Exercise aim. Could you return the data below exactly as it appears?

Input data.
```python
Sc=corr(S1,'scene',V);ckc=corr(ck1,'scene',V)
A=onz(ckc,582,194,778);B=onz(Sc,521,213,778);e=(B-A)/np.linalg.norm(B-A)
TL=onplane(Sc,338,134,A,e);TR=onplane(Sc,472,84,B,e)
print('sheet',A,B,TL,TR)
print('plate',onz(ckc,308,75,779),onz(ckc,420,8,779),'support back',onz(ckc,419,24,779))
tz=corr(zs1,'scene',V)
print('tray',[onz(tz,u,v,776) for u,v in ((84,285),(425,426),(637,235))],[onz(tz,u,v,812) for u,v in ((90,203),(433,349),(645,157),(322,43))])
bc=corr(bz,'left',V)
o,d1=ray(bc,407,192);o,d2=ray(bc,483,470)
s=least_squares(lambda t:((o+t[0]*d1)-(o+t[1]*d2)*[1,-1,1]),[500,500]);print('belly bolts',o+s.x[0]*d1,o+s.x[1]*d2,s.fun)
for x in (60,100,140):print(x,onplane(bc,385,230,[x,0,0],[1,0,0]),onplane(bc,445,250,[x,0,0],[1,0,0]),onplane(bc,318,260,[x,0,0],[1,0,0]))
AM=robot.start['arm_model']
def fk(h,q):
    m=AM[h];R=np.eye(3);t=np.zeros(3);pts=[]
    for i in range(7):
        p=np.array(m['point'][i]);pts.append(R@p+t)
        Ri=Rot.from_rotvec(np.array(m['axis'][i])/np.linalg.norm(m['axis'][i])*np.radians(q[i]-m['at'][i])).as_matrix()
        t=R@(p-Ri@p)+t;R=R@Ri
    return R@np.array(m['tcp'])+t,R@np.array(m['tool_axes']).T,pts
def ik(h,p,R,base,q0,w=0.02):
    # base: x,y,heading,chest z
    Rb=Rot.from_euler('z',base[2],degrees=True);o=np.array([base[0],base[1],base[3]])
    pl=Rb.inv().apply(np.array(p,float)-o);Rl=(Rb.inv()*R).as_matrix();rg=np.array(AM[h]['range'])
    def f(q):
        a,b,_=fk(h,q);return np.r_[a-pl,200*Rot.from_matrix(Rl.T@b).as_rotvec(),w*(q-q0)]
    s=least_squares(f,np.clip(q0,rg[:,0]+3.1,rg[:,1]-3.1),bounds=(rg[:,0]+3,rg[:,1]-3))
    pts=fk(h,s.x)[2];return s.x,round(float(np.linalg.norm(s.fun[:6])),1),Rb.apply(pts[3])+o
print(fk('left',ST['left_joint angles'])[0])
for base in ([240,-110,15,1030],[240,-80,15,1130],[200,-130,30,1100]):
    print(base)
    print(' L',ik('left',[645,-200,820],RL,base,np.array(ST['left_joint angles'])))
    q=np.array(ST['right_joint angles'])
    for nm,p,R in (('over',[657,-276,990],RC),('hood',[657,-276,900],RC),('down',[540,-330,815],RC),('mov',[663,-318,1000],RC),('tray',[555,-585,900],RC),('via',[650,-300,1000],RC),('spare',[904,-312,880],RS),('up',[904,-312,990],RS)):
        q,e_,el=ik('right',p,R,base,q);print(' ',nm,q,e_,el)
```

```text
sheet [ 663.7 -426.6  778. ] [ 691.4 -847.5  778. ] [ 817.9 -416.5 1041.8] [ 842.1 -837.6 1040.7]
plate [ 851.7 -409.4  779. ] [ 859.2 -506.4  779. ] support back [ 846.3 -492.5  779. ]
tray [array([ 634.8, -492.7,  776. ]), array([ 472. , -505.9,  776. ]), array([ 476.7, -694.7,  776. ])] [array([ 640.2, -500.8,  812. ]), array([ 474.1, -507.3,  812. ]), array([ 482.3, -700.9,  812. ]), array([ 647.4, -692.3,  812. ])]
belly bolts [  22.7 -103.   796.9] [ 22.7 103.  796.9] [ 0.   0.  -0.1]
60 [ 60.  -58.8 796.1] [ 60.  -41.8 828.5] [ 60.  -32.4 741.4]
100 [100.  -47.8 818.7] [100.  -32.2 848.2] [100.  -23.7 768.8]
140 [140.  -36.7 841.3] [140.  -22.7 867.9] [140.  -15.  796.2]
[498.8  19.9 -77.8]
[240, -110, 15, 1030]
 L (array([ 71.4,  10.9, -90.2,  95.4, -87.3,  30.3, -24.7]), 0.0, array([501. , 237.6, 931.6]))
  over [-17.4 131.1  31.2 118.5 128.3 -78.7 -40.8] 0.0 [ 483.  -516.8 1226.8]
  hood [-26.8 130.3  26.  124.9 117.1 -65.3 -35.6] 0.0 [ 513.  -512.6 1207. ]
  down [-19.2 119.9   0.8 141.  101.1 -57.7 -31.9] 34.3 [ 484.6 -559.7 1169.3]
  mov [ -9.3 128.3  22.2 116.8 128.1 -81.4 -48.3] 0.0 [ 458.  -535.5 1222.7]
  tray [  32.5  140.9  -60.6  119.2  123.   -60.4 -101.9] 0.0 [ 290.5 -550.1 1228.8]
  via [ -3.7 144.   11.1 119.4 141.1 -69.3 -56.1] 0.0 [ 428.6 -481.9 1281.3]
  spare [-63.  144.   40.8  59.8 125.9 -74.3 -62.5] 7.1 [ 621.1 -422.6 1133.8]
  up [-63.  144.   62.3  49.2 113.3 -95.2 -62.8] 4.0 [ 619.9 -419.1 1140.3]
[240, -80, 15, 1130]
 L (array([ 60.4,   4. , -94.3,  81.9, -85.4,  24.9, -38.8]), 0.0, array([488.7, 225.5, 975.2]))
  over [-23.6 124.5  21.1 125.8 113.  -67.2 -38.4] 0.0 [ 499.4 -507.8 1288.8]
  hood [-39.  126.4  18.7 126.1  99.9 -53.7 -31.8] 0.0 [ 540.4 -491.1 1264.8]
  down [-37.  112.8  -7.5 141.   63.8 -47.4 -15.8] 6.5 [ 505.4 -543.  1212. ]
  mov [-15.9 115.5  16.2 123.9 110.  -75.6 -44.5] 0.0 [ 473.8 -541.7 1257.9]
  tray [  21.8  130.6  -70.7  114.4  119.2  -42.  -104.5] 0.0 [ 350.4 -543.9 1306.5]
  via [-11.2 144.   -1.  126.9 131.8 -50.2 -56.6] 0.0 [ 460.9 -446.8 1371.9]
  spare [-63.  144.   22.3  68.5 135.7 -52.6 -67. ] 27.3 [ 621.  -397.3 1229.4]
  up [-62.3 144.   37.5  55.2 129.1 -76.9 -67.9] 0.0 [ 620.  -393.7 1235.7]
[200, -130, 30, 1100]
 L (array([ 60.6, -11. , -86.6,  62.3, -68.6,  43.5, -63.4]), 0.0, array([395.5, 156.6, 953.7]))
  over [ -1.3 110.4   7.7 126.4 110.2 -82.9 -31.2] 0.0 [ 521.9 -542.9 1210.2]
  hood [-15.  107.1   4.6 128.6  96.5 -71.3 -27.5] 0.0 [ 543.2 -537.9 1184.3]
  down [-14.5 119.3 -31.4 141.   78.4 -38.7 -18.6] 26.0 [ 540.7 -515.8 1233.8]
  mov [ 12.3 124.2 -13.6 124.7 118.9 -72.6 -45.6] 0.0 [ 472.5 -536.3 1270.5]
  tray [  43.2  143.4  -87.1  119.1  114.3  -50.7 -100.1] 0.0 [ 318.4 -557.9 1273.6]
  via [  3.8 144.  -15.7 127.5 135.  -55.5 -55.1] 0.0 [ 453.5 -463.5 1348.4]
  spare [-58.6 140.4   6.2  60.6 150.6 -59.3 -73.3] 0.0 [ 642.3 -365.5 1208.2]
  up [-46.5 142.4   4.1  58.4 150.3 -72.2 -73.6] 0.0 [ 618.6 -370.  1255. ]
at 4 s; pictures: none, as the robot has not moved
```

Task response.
```python
Sc=corr(S1,'scene',V);ckc=corr(ck1,'scene',V)
A=onz(ckc,582,194,778);B=onz(Sc,521,213,778);e=(B-A)/np.linalg.norm(B-A)
TL=onplane(Sc,338,134,A,e);TR=onplane(Sc,472,84,B,e)
print('sheet',A,B,TL,TR)
print('plate',onz(ckc,308,75,779),onz(ckc,420,8,779),'support back',onz(ckc,419,24,779))
tz=corr(zs1,'scene',V)
print('tray',[onz(tz,u,v,776) for u,v in ((84,285),(425,426),(637,235))],[onz(tz,u,v,812) for u,v in ((90,203),(433,349),(645,157),(322,43))])
bc=corr(bz,'left',V)
o,d1=ray(bc,407,192);o,d2=ray(bc,483,470)
s=least_squares(lambda t:((o+t[0]*d1)-(o+t[1]*d2)*[1,-1,1]),[500,500]);print('belly bolts',o+s.x[0]*d1,o+s.x[1]*d2,s.fun)
for x in (60,100,140):print(x,onplane(bc,385,230,[x,0,0],[1,0,0]),onplane(bc,445,250,[x,0,0],[1,0,0]),onplane(bc,318,260,[x,0,0],[1,0,0]))
AM=robot.start['arm_model']
def fk(h,q):
    m=AM[h];R=np.eye(3);t=np.zeros(3);pts=[]
    for i in range(7):
        p=np.array(m['point'][i]);pts.append(R@p+t)
        Ri=Rot.from_rotvec(np.array(m['axis'][i])/np.linalg.norm(m['axis'][i])*np.radians(q[i]-m['at'][i])).as_matrix()
        t=R@(p-Ri@p)+t;R=R@Ri
    return R@np.array(m['tcp'])+t,R@np.array(m['tool_axes']).T,pts
def ik(h,p,R,base,q0,w=0.02):
    # base: x,y,heading,chest z
    Rb=Rot.from_euler('z',base[2],degrees=True);o=np.array([base[0],base[1],base[3]])
    pl=Rb.inv().apply(np.array(p,float)-o);Rl=(Rb.inv()*R).as_matrix();rg=np.array(AM[h]['range'])
    def f(q):
        a,b,_=fk(h,q);return np.r_[a-pl,200*Rot.from_matrix(Rl.T@b).as_rotvec(),w*(q-q0)]
    s=least_squares(f,np.clip(q0,rg[:,0]+3.1,rg[:,1]-3.1),bounds=(rg[:,0]+3,rg[:,1]-3))
    pts=fk(h,s.x)[2];return s.x,round(float(np.linalg.norm(s.fun[:6])),1),Rb.apply(pts[3])+o
print(fk('left',ST['left_joint angles'])[0])
for base in ([240,-110,15,1030],[240,-80,15,1130],[200,-130,30,1100]):
    print(base)
    print(' L',ik('left',[645,-200,820],RL,base,np.array(ST['left_joint angles'])))
    q=np.array(ST['right_joint angles'])
    for nm,p,R in (('over',[657,-276,990],RC),('hood',[657,-276,900],RC),('down',[540,-330,815],RC),('mov',[663,-318,1000],RC),('tray',[555,-585,900],RC),('via',[650,-300,1000],RC),('spare',[904,-312,880],RS),('up',[904,-312,990],RS)):
        q,e_,el=ik('right',p,R,base,q);print(' ',nm,q,e_,el)
```

```text
sheet [ 663.7 -426.6  778. ] [ 691.4 -847.5  778. ] [ 817.9 -416.5 1041.8] [ 842.1 -837.6 1040.7]
plate [ 851.7 -409.4  779. ] [ 859.2 -506.4  779. ] support back [ 846.3 -492.5  779. ]
tray [array([ 634.8, -492.7,  776. ]), array([ 472. , -505.9,  776. ]), array([ 476.7, -694.7,  776. ])] [array([ 640.2, -500.8,  812. ]), array([ 474.1, -507.3,  812. ]), array([ 482.3, -700.9,  812. ]), array([ 647.4, -692.3,  812. ])]
belly bolts [  22.7 -103.   796.9] [ 22.7 103.  796.9] [ 0.   0.  -0.1]
60 [ 60.  -58.8 796.1] [ 60.  -41.8 828.5] [ 60.  -32.4 741.4]
100 [100.  -47.8 818.7] [100.  -32.2 848.2] [100.  -23.7 768.8]
140 [140.  -36.7 841.3] [140.  -22.7 867.9] [140.  -15.  796.2]
[498.8  19.9 -77.8]
[240, -110, 15, 1030]
 L (array([ 71.4,  10.9, -90.2,  95.4, -87.3,  30.3, -24.7]), 0.0, array([501. , 237.6, 931.6]))
  over [-17.4 131.1  31.2 118.5 128.3 -78.7 -40.8] 0.0 [ 483.  -516.8 1226.8]
  hood [-26.8 130.3  26.  124.9 117.1 -65.3 -35.6] 0.0 [ 513.  -512.6 1207. ]
  down [-19.2 119.9   0.8 141.  101.1 -57.7 -31.9] 34.3 [ 484.6 -559.7 1169.3]
  mov [ -9.3 128.3  22.2 116.8 128.1 -81.4 -48.3] 0.0 [ 458.  -535.5 1222.7]
  tray [  32.5  140.9  -60.6  119.2  123.   -60.4 -101.9] 0.0 [ 290.5 -550.1 1228.8]
  via [ -3.7 144.   11.1 119.4 141.1 -69.3 -56.1] 0.0 [ 428.6 -481.9 1281.3]
  spare [-63.  144.   40.8  59.8 125.9 -74.3 -62.5] 7.1 [ 621.1 -422.6 1133.8]
  up [-63.  144.   62.3  49.2 113.3 -95.2 -62.8] 4.0 [ 619.9 -419.1 1140.3]
[240, -80, 15, 1130]
 L (array([ 60.4,   4. , -94.3,  81.9, -85.4,  24.9, -38.8]), 0.0, array([488.7, 225.5, 975.2]))
  over [-23.6 124.5  21.1 125.8 113.  -67.2 -38.4] 0.0 [ 499.4 -507.8 1288.8]
  hood [-39.  126.4  18.7 126.1  99.9 -53.7 -31.8] 0.0 [ 540.4 -491.1 1264.8]
  down [-37.  112.8  -7.5 141.   63.8 -47.4 -15.8] 6.5 [ 505.4 -543.  1212. ]
  mov [-15.9 115.5  16.2 123.9 110.  -75.6 -44.5] 0.0 [ 473.8 -541.7 1257.9]
  tray [  21.8  130.6  -70.7  114.4  119.2  -42.  -104.5] 0.0 [ 350.4 -543.9 1306.5]
  via [-11.2 144.   -1.  126.9 131.8 -50.2 -56.6] 0.0 [ 460.9 -446.8 1371.9]
  spare [-63.  144.   22.3  68.5 135.7 -52.6 -67. ] 27.3 [ 621.  -397.3 1229.4]
  up [-62.3 144.   37.5  55.2 129.1 -76.9 -67.9] 0.0 [ 620.  -393.7 1235.7]
[200, -130, 30, 1100]
 L (array([ 60.6, -11. , -86.6,  62.3, -68.6,  43.5, -63.4]), 0.0, array([395.5, 156.6, 953.7]))
  over [ -1.3 110.4   7.7 126.4 110.2 -82.9 -31.2] 0.0 [ 521.9 -542.9 1210.2]
  hood [-15.  107.1   4.6 128.6  96.5 -71.3 -27.5] 0.0 [ 543.2 -537.9 1184.3]
  down [-14.5 119.3 -31.4 141.   78.4 -38.7 -18.6] 26.0 [ 540.7 -515.8 1233.8]
  mov [ 12.3 124.2 -13.6 124.7 118.9 -72.6 -45.6] 0.0 [ 472.5 -536.3 1270.5]
  tray [  43.2  143.4  -87.1  119.1  114.3  -50.7 -100.1] 0.0 [ 318.4 -557.9 1273.6]
  via [  3.8 144.  -15.7 127.5 135.  -55.5 -55.1] 0.0 [ 453.5 -463.5 1348.4]
  spare [-58.6 140.4   6.2  60.6 150.6 -59.3 -73.3] 0.0 [ 642.3 -365.5 1208.2]
  up [-46.5 142.4   4.1  58.4 150.3 -72.2 -73.6] 0.0 [ 618.6 -370.  1255. ]
at 4 s; pictures: none, as the robot has not moved
```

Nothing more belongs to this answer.